Booth Id:
MATH047
Category:
Year:
2016
Finalist Names:
Kumar, Agni
Abstract:
Network flow optimality on directed graphs is a central topic in graph theory and combinatorics. Given a complete graph G, we investigate the relationship between the score vectors of special tournaments on G and its spanning trees. Score vectors are assigned to tournaments on directed graphs in which the champion is a vertex A such that there is a directed path from A to every other vertex B. Comparing patterns examined between generated score vector sequences and parking functions, we define break divisors on complete graphs with n vertices to be n-tuples characterized by two distinct properties – one that defines the number of potential score vectors, and the other that accounts for impossible score sequences.

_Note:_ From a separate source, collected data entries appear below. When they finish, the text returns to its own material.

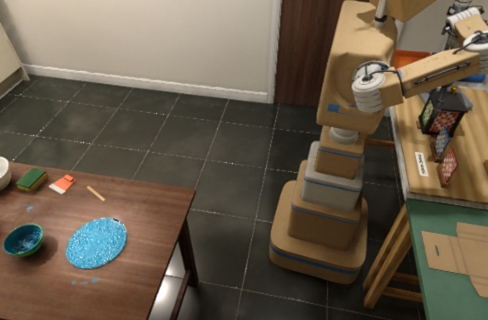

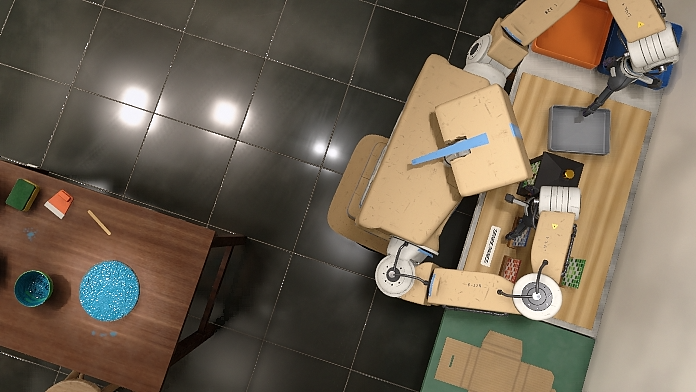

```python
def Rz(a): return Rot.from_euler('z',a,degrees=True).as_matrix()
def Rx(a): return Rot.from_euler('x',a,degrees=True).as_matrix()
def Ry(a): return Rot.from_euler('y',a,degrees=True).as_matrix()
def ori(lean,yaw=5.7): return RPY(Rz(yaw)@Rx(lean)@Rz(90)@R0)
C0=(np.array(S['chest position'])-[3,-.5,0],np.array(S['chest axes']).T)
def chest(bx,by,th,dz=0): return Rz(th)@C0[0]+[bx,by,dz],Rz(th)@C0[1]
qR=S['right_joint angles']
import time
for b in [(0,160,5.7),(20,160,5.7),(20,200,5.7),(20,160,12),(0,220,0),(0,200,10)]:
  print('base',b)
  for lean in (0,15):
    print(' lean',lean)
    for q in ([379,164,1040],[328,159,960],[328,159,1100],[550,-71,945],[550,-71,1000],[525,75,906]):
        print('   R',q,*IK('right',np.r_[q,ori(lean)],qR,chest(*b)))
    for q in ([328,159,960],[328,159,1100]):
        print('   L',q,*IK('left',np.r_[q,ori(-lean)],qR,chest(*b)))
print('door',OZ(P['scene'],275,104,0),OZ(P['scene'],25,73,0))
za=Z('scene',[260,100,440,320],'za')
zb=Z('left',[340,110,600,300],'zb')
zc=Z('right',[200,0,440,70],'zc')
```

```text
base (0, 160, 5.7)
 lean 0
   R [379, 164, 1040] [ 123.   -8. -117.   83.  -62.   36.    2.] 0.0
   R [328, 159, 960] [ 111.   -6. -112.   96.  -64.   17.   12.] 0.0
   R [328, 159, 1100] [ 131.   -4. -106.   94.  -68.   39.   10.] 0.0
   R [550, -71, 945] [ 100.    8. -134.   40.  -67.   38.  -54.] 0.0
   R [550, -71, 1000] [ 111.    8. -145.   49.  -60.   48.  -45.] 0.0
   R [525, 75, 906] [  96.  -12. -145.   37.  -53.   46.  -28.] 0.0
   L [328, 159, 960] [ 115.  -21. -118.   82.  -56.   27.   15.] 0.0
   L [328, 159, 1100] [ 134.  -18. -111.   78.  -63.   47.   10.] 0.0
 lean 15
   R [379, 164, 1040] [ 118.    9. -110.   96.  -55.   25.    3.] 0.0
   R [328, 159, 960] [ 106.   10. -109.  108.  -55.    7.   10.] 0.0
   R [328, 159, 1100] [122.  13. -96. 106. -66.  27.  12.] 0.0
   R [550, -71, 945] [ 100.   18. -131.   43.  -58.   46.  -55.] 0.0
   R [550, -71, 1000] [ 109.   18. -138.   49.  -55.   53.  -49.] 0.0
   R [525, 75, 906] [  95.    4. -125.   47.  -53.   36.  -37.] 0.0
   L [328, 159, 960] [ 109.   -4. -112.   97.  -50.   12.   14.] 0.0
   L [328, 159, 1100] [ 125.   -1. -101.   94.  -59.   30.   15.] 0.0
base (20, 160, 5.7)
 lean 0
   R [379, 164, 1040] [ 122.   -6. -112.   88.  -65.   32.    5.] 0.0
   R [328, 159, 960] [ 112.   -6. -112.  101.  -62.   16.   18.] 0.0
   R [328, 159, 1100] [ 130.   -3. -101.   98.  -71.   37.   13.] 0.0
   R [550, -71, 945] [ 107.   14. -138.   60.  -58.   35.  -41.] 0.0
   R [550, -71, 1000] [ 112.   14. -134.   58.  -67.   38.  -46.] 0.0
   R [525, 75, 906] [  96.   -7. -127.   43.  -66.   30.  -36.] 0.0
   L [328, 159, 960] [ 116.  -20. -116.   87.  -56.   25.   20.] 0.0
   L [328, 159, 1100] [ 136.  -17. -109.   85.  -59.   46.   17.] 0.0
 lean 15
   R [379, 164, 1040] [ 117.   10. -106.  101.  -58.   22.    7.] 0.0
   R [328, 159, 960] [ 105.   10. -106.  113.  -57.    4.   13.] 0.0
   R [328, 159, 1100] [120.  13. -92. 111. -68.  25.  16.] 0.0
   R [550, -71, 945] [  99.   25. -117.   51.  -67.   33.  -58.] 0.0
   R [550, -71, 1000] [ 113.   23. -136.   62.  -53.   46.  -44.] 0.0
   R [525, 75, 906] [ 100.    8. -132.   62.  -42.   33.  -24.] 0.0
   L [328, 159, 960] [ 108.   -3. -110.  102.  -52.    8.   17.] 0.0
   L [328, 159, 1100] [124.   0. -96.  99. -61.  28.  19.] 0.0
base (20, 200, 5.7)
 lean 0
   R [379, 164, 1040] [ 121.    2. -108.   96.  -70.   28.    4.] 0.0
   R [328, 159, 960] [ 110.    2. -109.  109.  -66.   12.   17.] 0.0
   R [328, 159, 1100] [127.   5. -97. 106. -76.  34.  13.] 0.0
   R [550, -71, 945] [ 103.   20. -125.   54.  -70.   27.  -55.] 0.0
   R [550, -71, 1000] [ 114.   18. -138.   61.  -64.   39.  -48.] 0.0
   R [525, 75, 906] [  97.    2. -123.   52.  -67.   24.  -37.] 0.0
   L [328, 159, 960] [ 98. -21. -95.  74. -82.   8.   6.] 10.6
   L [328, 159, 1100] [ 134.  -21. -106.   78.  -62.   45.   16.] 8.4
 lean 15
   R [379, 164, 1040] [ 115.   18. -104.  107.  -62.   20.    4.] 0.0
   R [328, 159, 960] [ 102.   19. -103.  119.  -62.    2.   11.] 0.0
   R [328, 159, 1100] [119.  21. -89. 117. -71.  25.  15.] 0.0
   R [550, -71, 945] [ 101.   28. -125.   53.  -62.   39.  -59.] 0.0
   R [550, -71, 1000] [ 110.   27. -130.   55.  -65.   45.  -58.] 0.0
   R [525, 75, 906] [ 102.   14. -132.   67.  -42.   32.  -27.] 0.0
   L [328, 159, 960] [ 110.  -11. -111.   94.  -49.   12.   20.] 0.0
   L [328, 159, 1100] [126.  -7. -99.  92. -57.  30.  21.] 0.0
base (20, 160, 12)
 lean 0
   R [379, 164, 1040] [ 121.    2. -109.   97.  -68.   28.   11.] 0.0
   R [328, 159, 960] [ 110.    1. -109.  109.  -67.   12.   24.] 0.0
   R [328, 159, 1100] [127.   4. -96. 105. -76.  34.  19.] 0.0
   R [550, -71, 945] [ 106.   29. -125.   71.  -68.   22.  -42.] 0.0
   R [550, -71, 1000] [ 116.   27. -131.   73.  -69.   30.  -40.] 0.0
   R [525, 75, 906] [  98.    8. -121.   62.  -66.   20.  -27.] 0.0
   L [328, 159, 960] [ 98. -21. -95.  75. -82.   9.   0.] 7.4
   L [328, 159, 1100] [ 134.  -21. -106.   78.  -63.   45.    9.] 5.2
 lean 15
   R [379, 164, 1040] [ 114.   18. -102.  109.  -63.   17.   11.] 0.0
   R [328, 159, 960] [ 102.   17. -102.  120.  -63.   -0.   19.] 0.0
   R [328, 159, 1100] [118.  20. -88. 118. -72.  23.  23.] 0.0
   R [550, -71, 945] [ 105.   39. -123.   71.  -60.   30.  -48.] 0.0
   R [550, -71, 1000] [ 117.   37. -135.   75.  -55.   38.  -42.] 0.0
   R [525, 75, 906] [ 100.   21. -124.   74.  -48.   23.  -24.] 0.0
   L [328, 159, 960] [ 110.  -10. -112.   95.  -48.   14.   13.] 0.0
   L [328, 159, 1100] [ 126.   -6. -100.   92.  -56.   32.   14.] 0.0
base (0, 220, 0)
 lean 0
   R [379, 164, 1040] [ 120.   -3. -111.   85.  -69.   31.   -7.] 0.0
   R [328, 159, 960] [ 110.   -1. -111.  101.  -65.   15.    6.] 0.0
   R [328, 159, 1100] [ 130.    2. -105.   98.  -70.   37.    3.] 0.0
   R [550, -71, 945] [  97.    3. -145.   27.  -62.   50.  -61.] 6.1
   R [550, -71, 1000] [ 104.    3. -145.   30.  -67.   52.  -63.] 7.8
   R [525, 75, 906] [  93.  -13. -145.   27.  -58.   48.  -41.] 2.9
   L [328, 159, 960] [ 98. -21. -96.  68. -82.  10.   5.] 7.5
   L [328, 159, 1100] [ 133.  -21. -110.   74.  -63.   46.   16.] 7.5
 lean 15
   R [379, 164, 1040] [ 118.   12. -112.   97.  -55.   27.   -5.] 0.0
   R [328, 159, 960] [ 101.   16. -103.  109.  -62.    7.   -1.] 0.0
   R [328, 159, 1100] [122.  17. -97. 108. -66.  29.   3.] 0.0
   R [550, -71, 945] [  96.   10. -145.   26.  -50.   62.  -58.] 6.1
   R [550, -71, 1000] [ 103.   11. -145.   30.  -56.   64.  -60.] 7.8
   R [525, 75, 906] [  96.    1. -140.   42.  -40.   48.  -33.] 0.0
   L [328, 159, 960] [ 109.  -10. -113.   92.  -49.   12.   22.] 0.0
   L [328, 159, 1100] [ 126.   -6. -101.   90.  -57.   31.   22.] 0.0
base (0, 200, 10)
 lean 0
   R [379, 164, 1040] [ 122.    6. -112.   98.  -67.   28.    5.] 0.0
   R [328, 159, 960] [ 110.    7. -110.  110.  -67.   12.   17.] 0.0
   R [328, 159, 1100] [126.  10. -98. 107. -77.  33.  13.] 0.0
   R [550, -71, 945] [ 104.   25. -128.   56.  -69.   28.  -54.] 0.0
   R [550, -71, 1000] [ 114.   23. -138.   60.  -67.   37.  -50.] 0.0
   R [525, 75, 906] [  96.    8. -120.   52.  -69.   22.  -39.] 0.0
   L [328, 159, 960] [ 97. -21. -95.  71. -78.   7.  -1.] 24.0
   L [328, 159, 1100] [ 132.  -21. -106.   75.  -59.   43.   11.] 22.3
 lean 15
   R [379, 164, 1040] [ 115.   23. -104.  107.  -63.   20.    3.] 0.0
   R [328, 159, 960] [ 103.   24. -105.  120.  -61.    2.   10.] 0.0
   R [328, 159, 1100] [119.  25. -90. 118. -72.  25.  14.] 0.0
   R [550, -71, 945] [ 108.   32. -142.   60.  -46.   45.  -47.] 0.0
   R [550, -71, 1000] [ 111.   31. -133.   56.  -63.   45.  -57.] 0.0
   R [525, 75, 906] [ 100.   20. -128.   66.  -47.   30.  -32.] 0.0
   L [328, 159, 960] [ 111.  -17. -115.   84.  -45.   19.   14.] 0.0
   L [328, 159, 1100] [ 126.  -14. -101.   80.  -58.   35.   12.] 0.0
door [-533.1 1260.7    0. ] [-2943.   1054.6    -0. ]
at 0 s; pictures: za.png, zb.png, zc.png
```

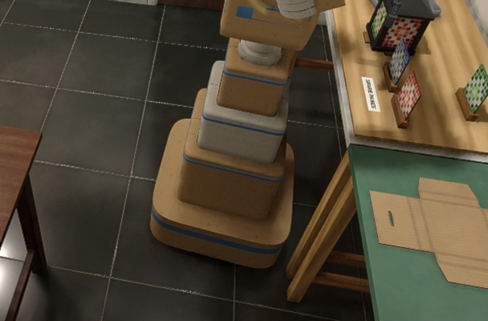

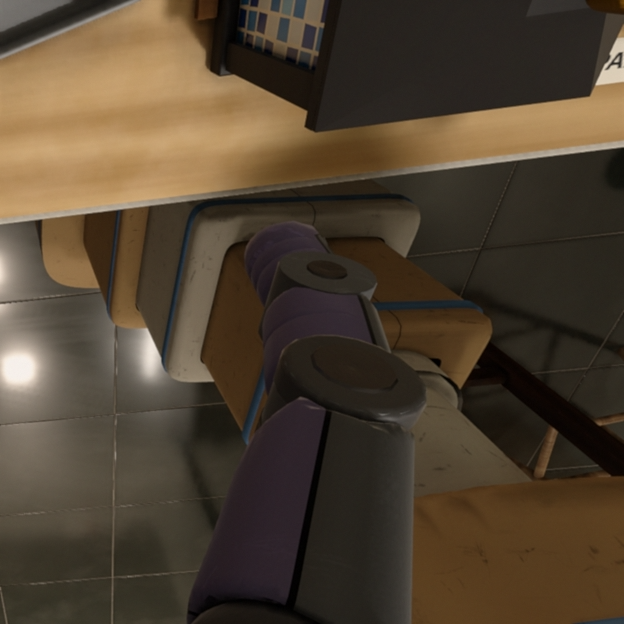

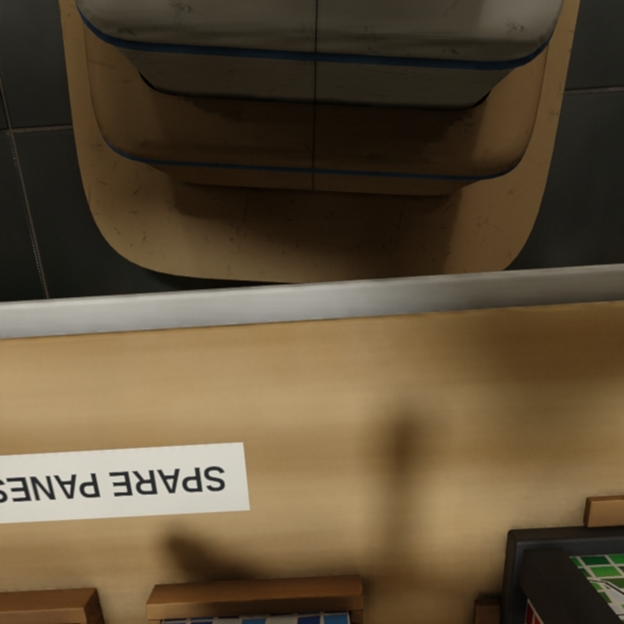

We also show that these break divisors function as canonical representatives for each of the n^(n-2) linear equivalence classes of divisors of degree g on G. Specializing for complete graphs, we present an efficient algorithm for computing break divisors directly from spanning trees through the construction of partial graph orientations. This geometric bijection completes an alternate, unique proof of Arthur Cayley’s famous tree formula. The research results, particularly the concrete characterization of break divisors as mathematical tools to count and identify spanning trees and score vectors of tournaments with transitive champions, can have a multitude of applications to the development of Internet of Things frameworks.